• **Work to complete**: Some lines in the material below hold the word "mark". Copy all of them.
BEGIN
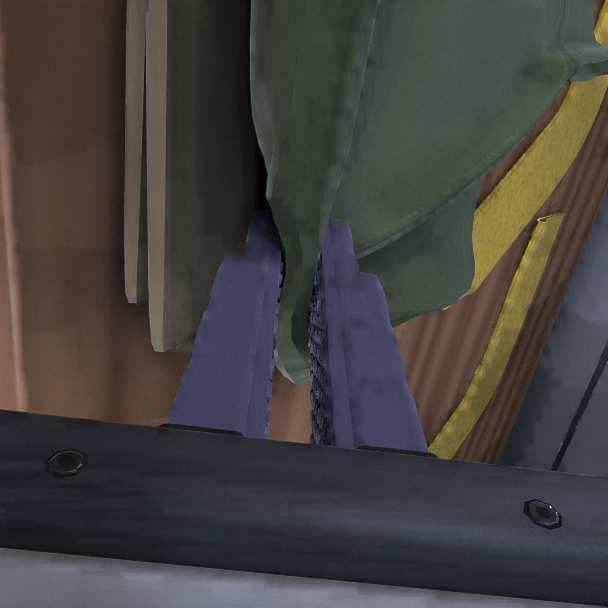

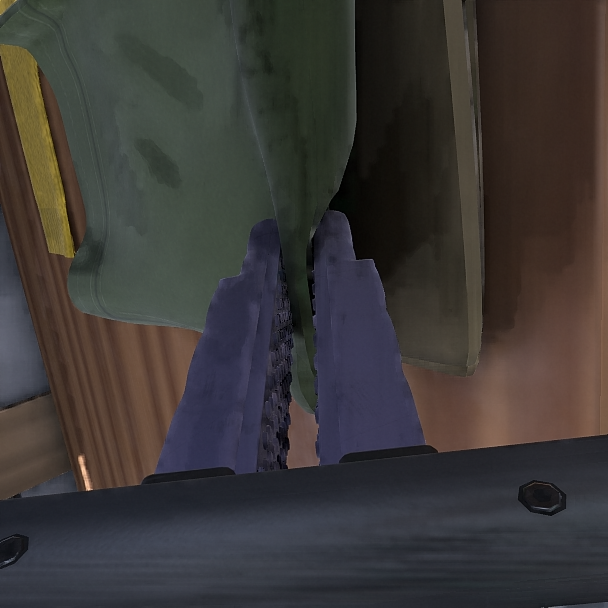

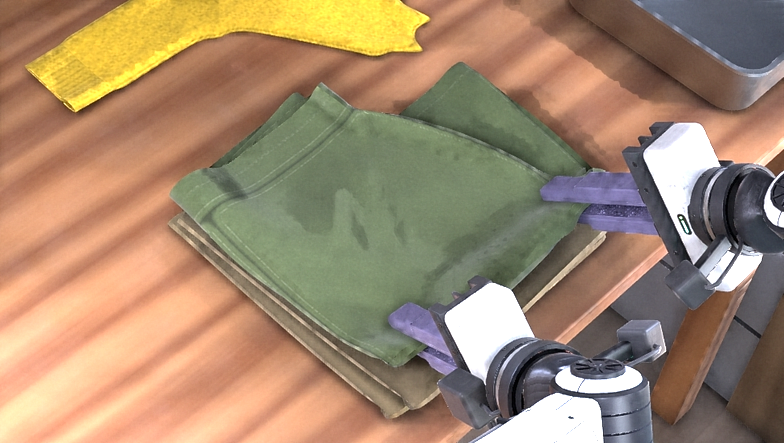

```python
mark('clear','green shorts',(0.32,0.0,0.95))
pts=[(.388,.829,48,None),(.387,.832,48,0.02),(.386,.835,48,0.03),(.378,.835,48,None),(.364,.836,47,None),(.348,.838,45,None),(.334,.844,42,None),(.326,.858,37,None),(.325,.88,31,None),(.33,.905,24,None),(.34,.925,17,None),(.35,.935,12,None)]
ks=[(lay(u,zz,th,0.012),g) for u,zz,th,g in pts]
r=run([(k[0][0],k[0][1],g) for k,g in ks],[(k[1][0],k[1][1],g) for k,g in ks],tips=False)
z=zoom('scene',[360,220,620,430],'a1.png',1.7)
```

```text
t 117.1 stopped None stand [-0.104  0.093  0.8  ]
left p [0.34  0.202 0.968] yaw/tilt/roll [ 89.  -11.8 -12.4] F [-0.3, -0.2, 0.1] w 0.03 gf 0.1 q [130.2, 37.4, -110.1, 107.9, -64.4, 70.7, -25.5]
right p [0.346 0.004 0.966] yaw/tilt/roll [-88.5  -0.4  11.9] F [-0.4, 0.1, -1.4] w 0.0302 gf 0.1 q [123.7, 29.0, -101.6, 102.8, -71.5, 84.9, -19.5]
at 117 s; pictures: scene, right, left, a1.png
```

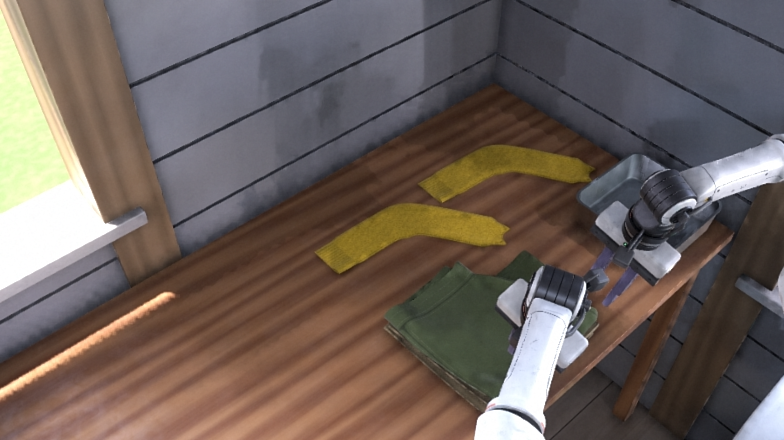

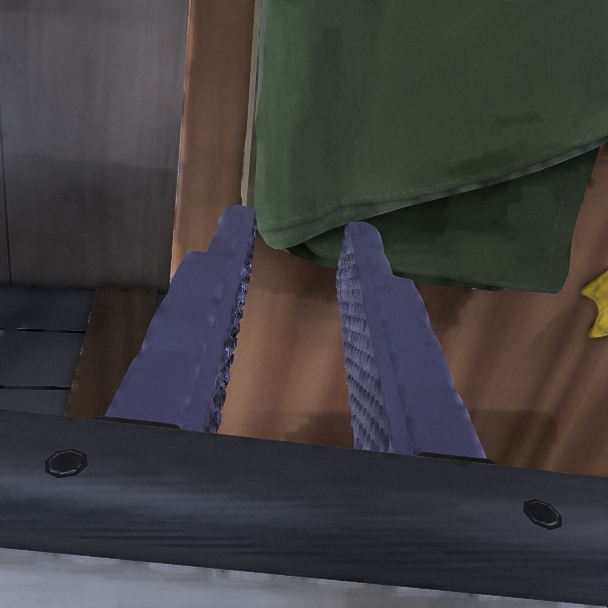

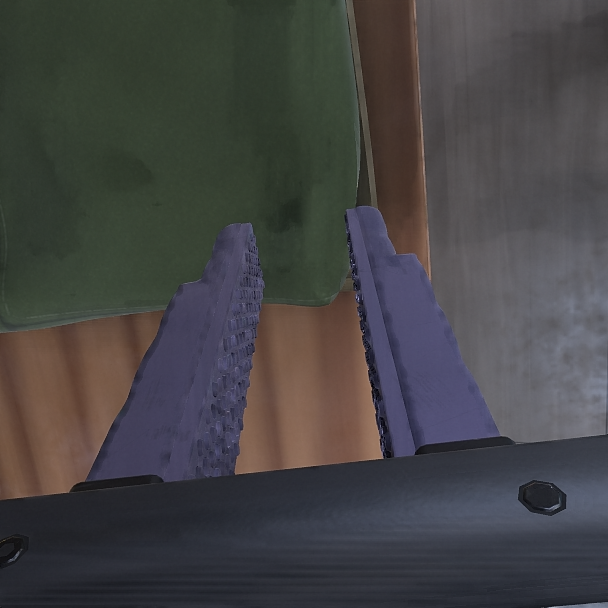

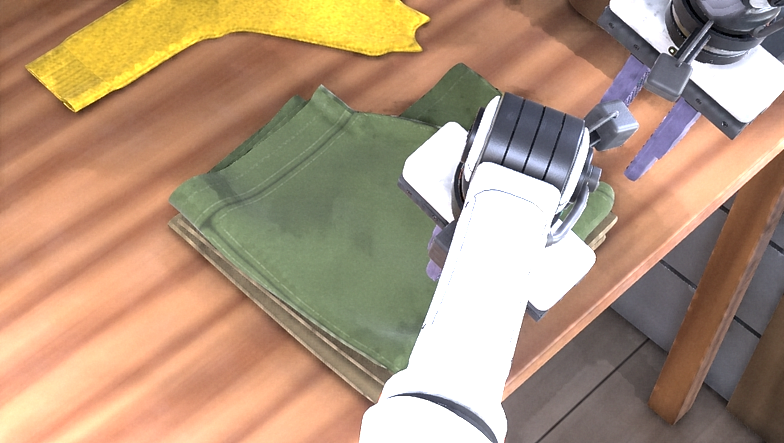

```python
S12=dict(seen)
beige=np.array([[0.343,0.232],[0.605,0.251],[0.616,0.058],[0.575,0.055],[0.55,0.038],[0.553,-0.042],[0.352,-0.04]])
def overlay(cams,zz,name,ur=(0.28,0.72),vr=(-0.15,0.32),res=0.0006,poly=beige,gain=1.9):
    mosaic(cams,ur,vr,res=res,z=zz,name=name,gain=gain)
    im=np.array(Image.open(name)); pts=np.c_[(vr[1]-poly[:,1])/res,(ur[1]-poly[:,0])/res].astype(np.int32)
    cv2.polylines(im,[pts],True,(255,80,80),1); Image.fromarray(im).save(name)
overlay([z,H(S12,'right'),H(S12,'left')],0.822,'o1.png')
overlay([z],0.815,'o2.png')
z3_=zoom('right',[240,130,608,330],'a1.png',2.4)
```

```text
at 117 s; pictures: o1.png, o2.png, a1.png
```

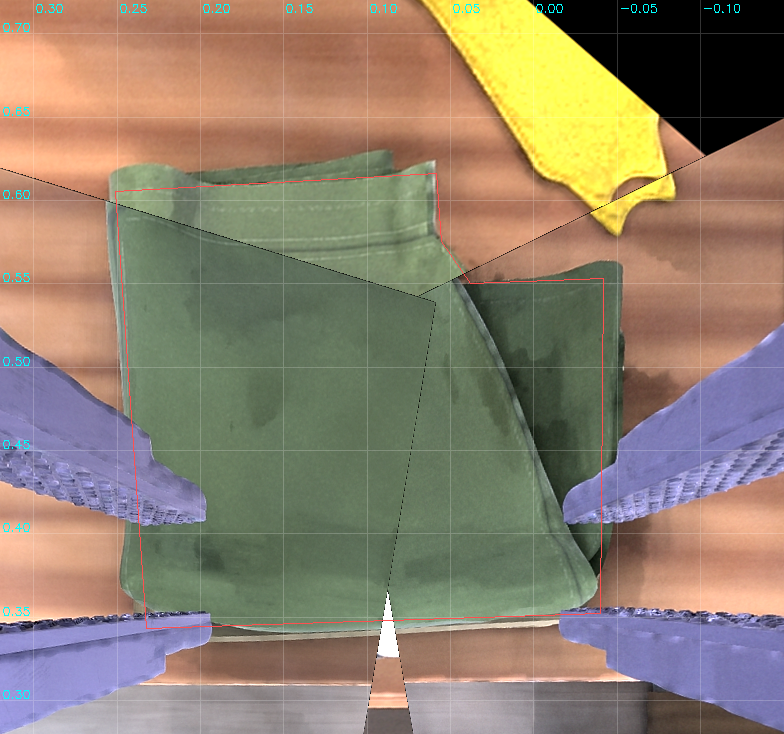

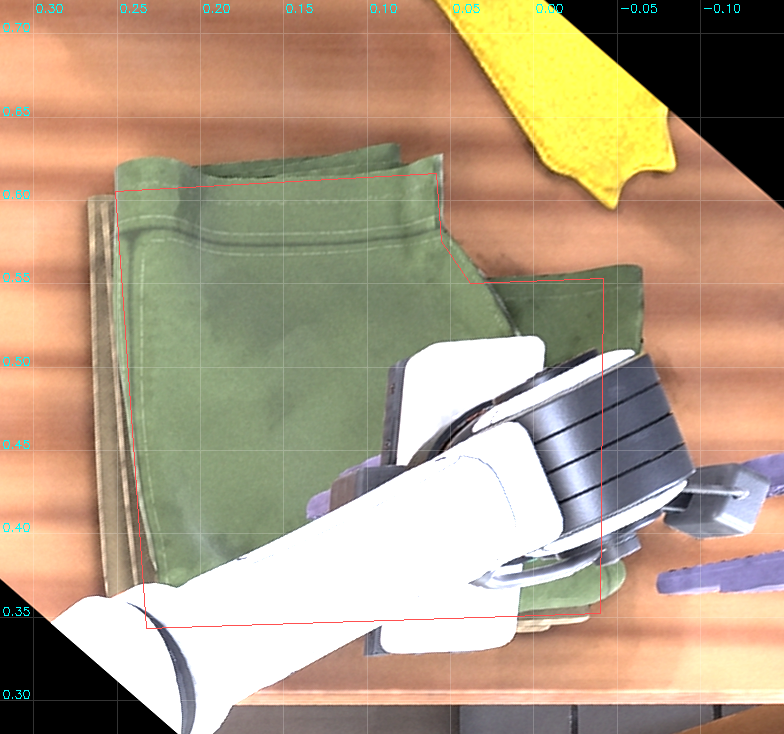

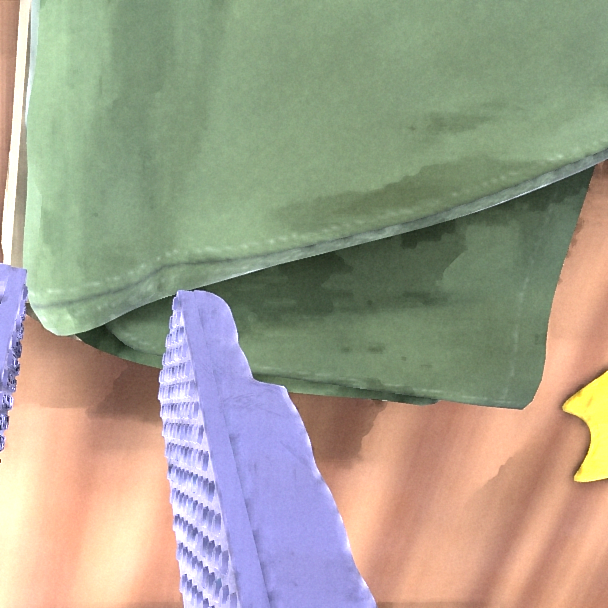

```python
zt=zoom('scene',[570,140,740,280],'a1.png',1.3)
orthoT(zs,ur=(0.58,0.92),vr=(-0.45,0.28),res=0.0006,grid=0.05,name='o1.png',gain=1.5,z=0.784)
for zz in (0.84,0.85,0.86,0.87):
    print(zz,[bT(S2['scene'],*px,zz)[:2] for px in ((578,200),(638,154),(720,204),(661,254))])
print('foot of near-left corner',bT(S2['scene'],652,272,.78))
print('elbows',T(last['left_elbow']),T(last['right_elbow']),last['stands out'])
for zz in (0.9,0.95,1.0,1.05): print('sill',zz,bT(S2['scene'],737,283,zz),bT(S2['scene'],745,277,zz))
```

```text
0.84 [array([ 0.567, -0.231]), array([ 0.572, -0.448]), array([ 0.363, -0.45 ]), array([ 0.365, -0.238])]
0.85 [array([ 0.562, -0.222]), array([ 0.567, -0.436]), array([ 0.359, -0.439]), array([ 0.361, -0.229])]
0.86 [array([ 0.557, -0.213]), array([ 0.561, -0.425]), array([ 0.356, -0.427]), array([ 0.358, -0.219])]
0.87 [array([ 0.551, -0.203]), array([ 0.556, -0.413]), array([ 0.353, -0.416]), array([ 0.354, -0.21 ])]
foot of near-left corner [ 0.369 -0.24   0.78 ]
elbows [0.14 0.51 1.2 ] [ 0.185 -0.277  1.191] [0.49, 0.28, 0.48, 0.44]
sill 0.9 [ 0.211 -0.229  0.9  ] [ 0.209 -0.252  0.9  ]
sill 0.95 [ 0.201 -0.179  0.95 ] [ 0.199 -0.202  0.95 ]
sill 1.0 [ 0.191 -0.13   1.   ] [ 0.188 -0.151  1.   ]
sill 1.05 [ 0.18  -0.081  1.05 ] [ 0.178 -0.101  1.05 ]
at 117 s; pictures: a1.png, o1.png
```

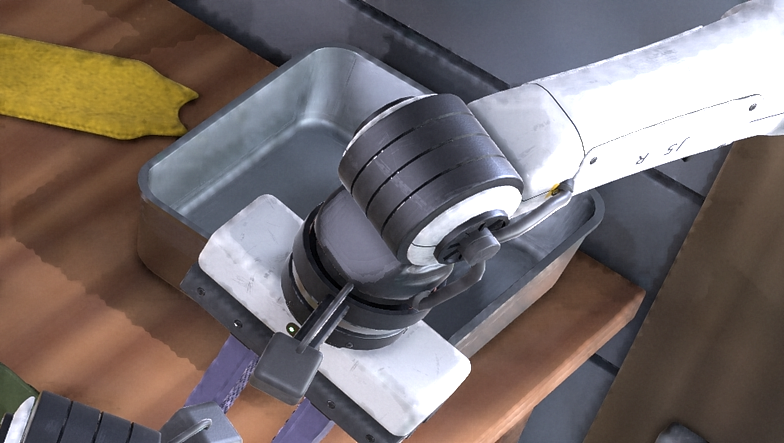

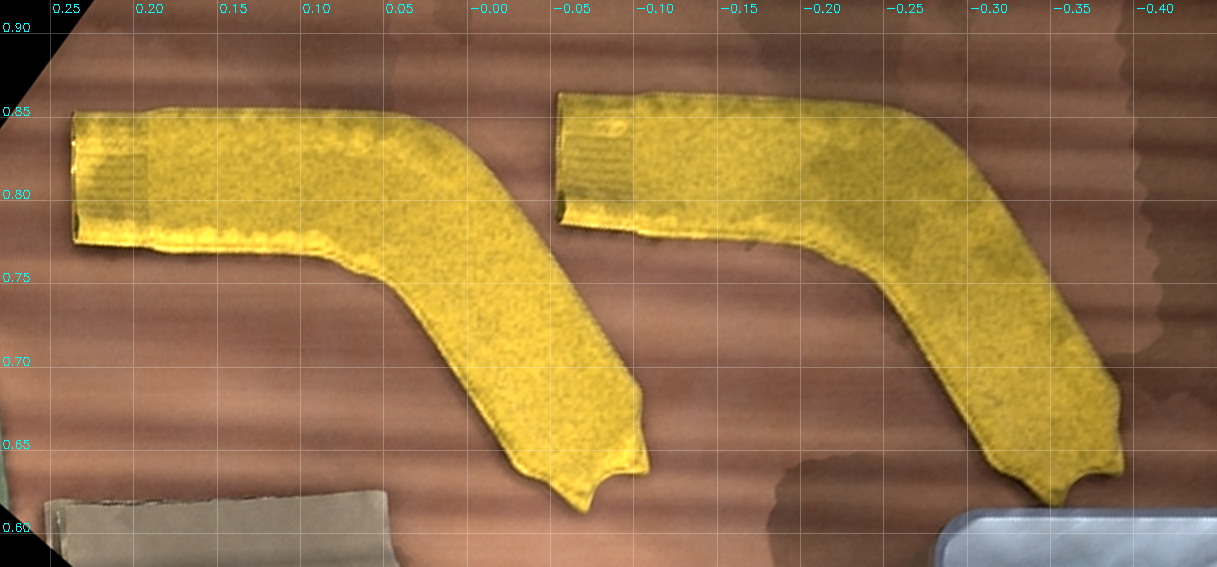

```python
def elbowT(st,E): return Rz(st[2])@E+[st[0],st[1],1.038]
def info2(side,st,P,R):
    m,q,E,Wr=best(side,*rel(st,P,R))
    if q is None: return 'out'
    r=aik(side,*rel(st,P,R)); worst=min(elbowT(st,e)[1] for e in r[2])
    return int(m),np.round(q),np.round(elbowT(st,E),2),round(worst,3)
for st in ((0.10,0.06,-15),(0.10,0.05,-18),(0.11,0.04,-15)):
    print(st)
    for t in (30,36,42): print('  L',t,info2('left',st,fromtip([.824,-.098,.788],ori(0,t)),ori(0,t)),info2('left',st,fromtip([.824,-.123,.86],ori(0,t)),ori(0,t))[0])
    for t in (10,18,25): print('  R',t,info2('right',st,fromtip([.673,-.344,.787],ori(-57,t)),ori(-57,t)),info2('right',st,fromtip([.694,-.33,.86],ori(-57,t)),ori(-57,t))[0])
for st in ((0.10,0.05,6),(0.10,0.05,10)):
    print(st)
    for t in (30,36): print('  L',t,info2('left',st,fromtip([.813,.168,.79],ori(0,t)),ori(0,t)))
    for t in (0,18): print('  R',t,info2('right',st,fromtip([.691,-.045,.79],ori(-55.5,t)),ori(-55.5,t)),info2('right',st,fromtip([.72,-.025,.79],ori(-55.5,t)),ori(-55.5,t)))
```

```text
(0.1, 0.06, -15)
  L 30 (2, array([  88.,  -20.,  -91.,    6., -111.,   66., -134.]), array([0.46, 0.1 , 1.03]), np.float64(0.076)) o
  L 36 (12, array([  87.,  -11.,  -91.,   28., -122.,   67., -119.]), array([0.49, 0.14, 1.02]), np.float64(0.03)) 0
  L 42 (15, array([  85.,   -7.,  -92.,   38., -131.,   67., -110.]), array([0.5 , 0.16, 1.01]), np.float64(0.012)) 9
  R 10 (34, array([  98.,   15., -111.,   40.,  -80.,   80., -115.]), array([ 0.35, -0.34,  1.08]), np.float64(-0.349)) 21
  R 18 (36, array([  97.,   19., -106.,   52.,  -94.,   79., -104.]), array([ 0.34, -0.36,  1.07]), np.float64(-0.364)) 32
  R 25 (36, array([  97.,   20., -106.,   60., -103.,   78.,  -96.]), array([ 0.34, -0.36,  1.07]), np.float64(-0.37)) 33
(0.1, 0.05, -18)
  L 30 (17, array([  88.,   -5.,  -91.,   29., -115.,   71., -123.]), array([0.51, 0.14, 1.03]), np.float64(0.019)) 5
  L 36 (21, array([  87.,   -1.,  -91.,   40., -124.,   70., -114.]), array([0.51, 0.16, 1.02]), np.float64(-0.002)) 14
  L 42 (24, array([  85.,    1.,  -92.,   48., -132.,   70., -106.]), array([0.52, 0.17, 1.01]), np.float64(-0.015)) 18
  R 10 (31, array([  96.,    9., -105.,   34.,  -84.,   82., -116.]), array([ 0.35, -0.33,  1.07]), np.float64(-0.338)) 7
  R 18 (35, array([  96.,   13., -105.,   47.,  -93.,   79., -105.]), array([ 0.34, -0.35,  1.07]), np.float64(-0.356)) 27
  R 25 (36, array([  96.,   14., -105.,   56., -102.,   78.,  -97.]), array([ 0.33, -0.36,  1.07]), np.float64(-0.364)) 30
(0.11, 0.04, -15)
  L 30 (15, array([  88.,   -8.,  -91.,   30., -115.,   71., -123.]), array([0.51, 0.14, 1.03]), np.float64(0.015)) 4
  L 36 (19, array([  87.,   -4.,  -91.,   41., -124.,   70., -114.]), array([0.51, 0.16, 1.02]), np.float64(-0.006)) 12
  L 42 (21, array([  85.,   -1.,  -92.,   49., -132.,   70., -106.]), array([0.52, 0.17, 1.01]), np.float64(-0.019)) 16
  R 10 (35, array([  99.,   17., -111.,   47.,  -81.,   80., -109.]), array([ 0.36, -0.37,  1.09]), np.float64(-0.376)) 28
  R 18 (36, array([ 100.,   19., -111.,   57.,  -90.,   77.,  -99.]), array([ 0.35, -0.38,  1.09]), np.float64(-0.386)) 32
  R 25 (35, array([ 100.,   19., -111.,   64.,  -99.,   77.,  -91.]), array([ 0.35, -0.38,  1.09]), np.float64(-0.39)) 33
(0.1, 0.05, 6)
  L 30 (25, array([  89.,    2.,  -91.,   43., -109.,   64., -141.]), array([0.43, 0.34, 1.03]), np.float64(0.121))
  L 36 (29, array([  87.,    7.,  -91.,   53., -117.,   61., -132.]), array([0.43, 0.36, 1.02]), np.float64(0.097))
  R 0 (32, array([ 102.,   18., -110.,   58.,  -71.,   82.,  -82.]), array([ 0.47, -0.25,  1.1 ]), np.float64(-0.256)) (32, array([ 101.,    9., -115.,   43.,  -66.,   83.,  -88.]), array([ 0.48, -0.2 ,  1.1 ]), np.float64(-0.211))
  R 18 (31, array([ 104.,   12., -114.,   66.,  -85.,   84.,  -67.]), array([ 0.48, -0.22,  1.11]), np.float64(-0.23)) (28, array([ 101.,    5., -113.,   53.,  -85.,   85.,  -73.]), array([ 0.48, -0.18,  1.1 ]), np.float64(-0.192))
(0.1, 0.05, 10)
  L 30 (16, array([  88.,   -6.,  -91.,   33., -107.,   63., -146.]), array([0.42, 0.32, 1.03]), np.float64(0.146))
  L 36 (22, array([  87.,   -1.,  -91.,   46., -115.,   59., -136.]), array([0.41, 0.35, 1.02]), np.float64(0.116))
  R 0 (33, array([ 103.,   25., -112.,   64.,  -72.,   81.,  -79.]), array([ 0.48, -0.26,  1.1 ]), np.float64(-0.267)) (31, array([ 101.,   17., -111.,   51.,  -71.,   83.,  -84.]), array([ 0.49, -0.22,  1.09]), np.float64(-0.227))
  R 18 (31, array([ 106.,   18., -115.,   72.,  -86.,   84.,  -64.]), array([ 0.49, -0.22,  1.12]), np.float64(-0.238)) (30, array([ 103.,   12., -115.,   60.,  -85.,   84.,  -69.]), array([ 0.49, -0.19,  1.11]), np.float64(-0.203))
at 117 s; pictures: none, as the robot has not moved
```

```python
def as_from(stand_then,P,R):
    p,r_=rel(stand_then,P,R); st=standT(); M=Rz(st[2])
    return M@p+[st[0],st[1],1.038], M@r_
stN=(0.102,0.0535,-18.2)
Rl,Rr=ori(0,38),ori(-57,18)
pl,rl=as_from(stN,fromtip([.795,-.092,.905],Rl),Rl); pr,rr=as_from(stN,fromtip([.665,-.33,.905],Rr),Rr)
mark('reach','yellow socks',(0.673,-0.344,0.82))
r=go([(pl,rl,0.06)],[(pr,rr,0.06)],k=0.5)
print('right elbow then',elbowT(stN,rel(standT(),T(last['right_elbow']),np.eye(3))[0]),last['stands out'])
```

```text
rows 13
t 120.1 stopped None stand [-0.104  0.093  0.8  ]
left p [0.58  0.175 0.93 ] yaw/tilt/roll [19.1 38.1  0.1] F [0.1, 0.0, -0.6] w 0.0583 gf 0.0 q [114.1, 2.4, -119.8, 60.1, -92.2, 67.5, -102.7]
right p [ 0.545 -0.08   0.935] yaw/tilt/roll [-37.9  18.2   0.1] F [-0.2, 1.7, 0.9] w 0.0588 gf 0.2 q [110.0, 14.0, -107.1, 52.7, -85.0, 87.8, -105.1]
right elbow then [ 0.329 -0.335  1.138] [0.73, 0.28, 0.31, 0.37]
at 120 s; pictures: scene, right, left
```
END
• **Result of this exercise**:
mark('clear','green shorts',(0.32,0.0,0.95))
mark('reach','yellow socks',(0.673,-0.344,0.82))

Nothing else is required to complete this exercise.